Goede luchtkwaliteit is van belang voor alle Brusselaars

Want de gemeten NO2-concentraties vertonen opmerkelijke verschillen tussen buurten, straten en soms binnen eenzelfde straat. Onderzoekers van Université libre de Bruxelles legden de CurieuzenAir-data naast sociaaleconomische kenmerken van de verschillende wijken. “Opvallend is het verschil in luchtkwaliteit tussen de oranje en gele stippen in het centrum en de blauw-groene periferie van Brussel”, legt Dirk Jacobs, professor sociologie aan de ULB uit. “De drie wijken met de beste luchtkwaliteit van het gewest zijn gelegen in Ukkel en de drie wijken met hoogste NO2-concentratie zijn terug te vinden in het stadscentrum en nabij de Kleine Ring.” Buurten met een hogere bevolkingsdichtheid scoren doorgaans slechter op het gebied van luchtkwaliteit. Bovendien is er een duidelijk verband tussen het inkomen en de luchtkwaliteit op de plek waar je woont: hoe armer de buurt, hoe slechter de luchtkwaliteit. "Ironisch genoeg betekent dit ook dat in de buurten waar het autobezit per huishouden lager is, de luchtkwaliteit toch slechter is door het verkeer in de straat".

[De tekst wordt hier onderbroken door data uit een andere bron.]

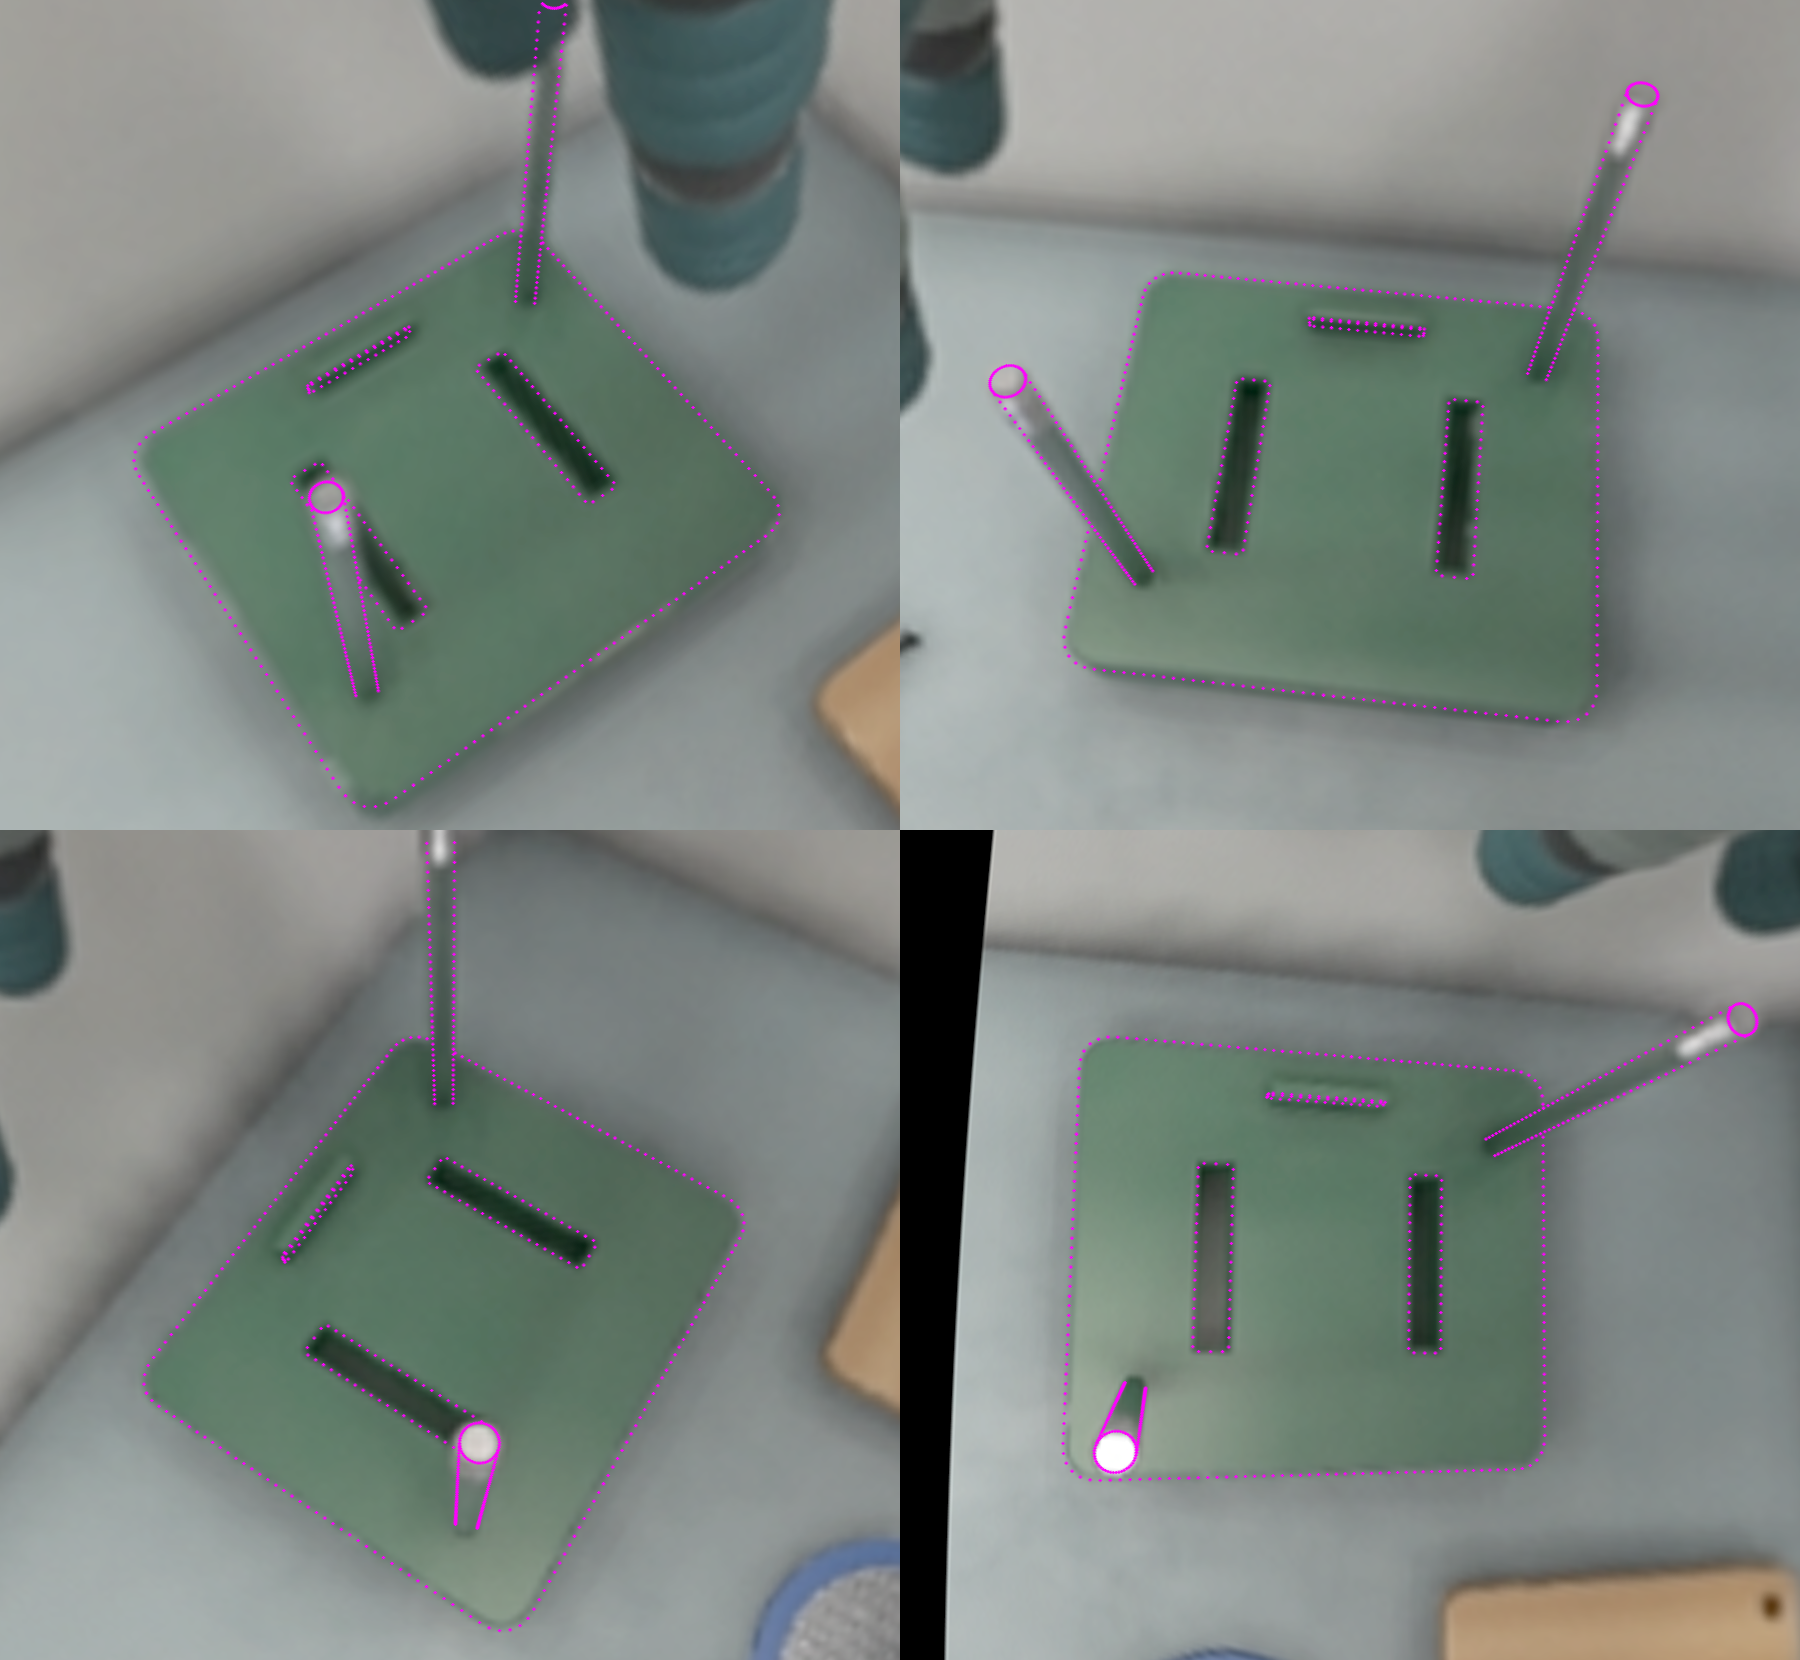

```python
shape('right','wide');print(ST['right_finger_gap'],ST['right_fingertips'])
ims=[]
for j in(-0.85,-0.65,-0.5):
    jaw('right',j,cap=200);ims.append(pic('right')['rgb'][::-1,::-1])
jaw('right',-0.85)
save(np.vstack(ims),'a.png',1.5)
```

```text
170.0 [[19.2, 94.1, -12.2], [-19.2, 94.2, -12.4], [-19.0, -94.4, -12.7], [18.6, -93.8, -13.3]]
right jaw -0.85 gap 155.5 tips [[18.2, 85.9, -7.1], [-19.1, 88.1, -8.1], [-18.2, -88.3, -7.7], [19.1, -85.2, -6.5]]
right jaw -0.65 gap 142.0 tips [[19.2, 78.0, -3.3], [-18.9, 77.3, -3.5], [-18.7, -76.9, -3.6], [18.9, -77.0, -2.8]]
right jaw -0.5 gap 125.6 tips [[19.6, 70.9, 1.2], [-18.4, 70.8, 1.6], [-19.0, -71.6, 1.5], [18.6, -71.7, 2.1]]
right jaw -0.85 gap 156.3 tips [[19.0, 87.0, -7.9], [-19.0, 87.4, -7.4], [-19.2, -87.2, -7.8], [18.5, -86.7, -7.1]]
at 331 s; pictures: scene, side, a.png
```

“De resultaten van CurieuzenAir tonen aan dat de gezondheidseffecten voor de Brusselaars ongelijk verdeeld zijn. We zitten niet allemaal in hetzelfde schuitje”, aldus Raf Pauly van BRAL, stadsbeweging voor Brussel, en mede-initiatiefnemer van CurieuzenAir. “Maar het meetresultaat in je straat is niet gelijk aan je eigen dagelijkse blootstelling. We brengen maar een deel van onze tijd thuis door. Mensen uit de blauw-groene periferie gaan ook studeren, werken of winkelen in de Vijfhoek. We hebben er dus allemaal belang bij dat de luchtkwaliteit over heel Brussel nog sterk verbetert en daar moeten we volop op inzetten.”

CurieuzenAir is een initiatief van de Universiteit Antwerpen, stadsbeweging BRAL en Université libre de Bruxelles, in nauwe samenwerking met Leefmilieu Brussel, De Standaard, Le Soir en BRUZZ. Het project wordt ondersteund door Bloomberg Philanthropies’ Brussels Clean Air Partnership.